Though it was impossible for Annela to take a job while her sexual heat was so powerful, she had recently begun to feel a slight reduction in her sex-drive. When she reported this to her doctors, they ran extra tests. Cassie Leighton gave her the verdict.

"It's good news," she said. "It means the new nanobots are working properly."

"Show me, please."

Cassie projected a graph with a set of numbers onto her office wall.

"This curve on the graph means that the new nanobots are eating up the human growth hormone. This set of blips shows them reconstructing your DNA. The general trend is downward, which means the nanobots are finding fewer depleted telomeres to mend. The genetic protection against the x-rays (the 'scarring' which the DNA self-repair mechanism causes) seems also to have been replaced. Do you still feel horny?"

"Not as much as before."

"Good. The results indicate that your hormone levels will gradually balance and your normal sex-drive will return."

"Oh!" Annela said, with an element of regret in her voice.

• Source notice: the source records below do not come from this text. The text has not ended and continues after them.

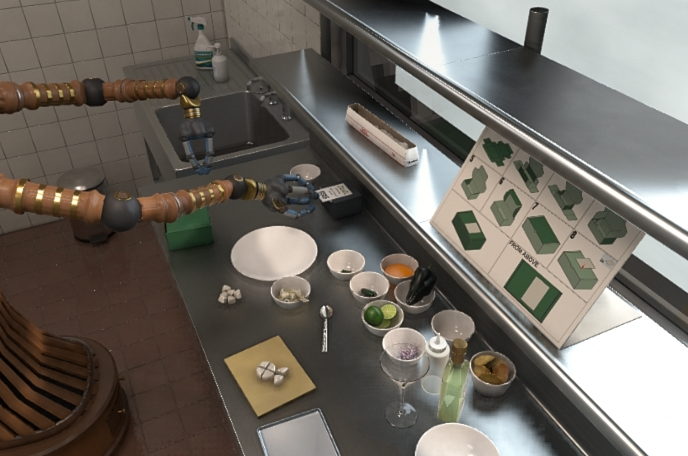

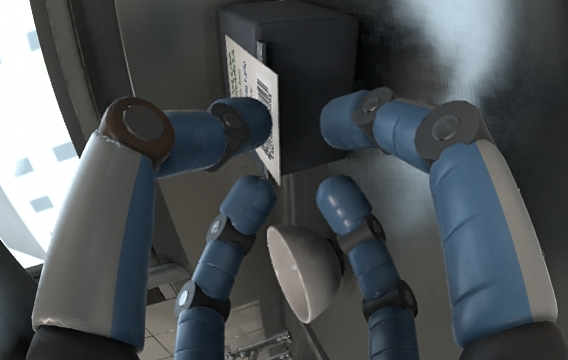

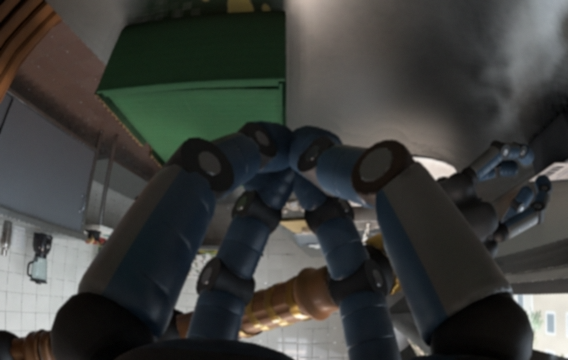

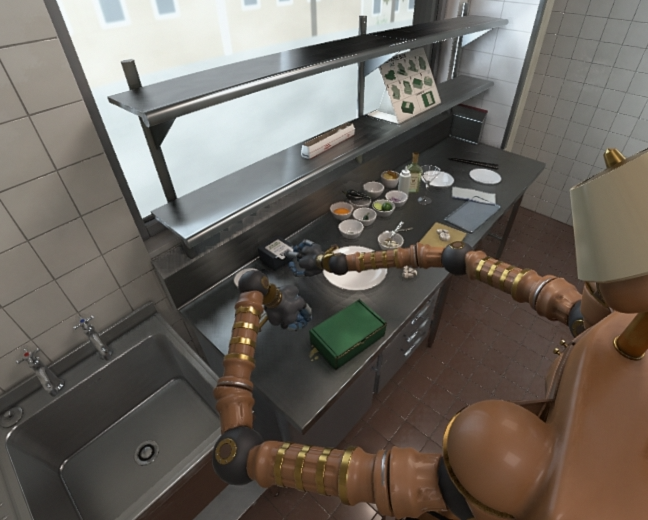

"But as that is the normal sex-drive of an over-sexed pregnant woman from Samothea," Cassie said with a smile, "I expect poor Ezra won't get any more rest."

Annela smiled.

"Yes, poor Ezra. What do I need to do?"

"Exactly what you've been doing. Have as much sex or as little as you feel you need (or as Ezra can supply)."

Annela happily took on the role of part-time teacher's assistant, working in the afternoons so she could collect Freya from school.